この花を育て続けることができれば、コフィンはきっと復活できる」
「……」
「逆に、今空を舞うモルグが再び落とされれば……希望は、二度とこの地に芽吹かないだろう。今度こそ何も育たない、絶望の大地と化す」
ぐっと奥歯を噛み、ルキナが目を見開いた。
家臣達を振り向き、「鎧を持て!」と叫んだ。
「草原の冒険者どもが動き出す前に態勢を整える! 王城に封印した剣とドゥーを確保し、魔王ダストの援護と外部の敵の迎撃を二手に分かれて行え! ガロル、投石器はあるか!?」
「スノーバに破壊されましたが、弓矢を用意できます! もしくは魔術管理院に協力を要請すれば代替案があるやも知れません!」
「すぐに人をやれ! それから民の避難だ! 王都内での戦いになるぞ、可能なら草原へ逃がせ! その方がまだ安全だ!」
「ルキナ様! 民間から志願兵を募っても良いでしょうか!? 人手が足りません!」
「……衰弱した者を使うな、意志と体調を確認しろ! おいお前!」
ルキナが、そばにいるドゥーの影に声を向けた。
それまで虚空を見つめていた魔物が、首をねじってルキナを見る。
「何故ダストの元に戻らない? それとも私についてるよう言われたか?」
問うルキナへ、魔物はゆっくりと体を向け、影の中に浮かんだ頭蓋骨を地面すれすれまで下げた。

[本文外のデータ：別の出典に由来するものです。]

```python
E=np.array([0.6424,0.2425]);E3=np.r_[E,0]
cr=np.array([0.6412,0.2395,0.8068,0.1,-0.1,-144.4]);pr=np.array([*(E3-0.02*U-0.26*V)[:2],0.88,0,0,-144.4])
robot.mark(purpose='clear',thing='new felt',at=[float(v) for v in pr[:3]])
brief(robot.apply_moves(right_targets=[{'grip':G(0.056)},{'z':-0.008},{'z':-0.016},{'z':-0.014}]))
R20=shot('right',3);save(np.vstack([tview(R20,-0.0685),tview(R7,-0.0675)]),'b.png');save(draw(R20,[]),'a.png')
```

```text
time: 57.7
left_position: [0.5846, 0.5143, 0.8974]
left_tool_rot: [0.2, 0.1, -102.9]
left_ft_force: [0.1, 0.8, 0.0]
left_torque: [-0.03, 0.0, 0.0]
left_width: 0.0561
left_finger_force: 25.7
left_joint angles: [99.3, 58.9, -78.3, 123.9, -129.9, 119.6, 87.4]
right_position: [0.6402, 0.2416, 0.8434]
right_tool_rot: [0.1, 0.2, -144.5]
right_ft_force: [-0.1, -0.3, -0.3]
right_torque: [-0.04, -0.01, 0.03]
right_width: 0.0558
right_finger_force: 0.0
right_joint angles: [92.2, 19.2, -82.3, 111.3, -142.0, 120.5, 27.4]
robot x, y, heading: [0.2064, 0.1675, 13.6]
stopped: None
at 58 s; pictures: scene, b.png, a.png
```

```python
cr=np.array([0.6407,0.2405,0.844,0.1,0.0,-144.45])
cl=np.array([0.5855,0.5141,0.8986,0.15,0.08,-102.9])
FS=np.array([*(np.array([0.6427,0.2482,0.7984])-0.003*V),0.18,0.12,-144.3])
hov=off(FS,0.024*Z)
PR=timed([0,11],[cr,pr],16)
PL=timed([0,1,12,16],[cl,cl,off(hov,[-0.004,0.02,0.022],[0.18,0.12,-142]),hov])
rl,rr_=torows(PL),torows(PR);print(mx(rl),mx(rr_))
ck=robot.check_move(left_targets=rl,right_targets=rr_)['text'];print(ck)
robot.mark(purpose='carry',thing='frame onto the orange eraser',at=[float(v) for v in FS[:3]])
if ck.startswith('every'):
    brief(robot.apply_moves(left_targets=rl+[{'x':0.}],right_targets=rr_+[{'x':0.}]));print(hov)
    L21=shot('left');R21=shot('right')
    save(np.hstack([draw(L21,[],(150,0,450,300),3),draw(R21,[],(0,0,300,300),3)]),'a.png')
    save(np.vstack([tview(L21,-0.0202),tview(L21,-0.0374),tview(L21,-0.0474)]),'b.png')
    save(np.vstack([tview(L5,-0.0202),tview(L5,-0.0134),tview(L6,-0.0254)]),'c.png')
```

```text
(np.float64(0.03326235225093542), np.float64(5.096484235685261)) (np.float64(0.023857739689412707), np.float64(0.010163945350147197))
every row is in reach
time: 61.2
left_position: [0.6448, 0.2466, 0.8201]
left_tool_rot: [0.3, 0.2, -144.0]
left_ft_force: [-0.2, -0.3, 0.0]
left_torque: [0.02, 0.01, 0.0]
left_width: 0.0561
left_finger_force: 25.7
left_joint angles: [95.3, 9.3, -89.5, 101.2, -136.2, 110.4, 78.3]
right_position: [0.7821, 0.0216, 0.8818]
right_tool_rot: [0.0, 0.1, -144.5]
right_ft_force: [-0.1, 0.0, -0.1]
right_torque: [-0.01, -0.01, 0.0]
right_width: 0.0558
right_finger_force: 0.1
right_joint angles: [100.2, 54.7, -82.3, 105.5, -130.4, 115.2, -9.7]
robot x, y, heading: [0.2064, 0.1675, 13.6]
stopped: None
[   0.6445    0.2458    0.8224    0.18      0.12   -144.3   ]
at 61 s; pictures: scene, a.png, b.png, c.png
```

その仕草は、乗用に調教されたドゥーが人間に鞍を差し出す時のものだ。
ふつうは手綱を引かれて初めて示す行動だが、頭の良い個体は飼い主の様子や服装を見極めて自ら頭を下げる。
どうやら、本当にルキナの手伝いを命じられたらしい。正直どうやって乗ればいいのか分からないので、ルキナはナギを指して「彼女を守れ」と命じてみる。
「ルキナ様! 私などではなく御自身に……」
「お前が戦えない者達と行動を共にすればみんなが守られる。そら、寄って行くぞ。ちゃんと言葉が分かるらしい。そいつを連れて民の避難誘導に加わってくれ」
「うわっ……な、なんで鼻の辺りに湿り気が……!?」
「よし行け! 時間がないぞ、これより我が国からスノーバを叩き出す!!」
最後の戦いだ!
そう告げるルキナに、家臣達は一斉に気合の声を返し、王都の各所へ走り出した。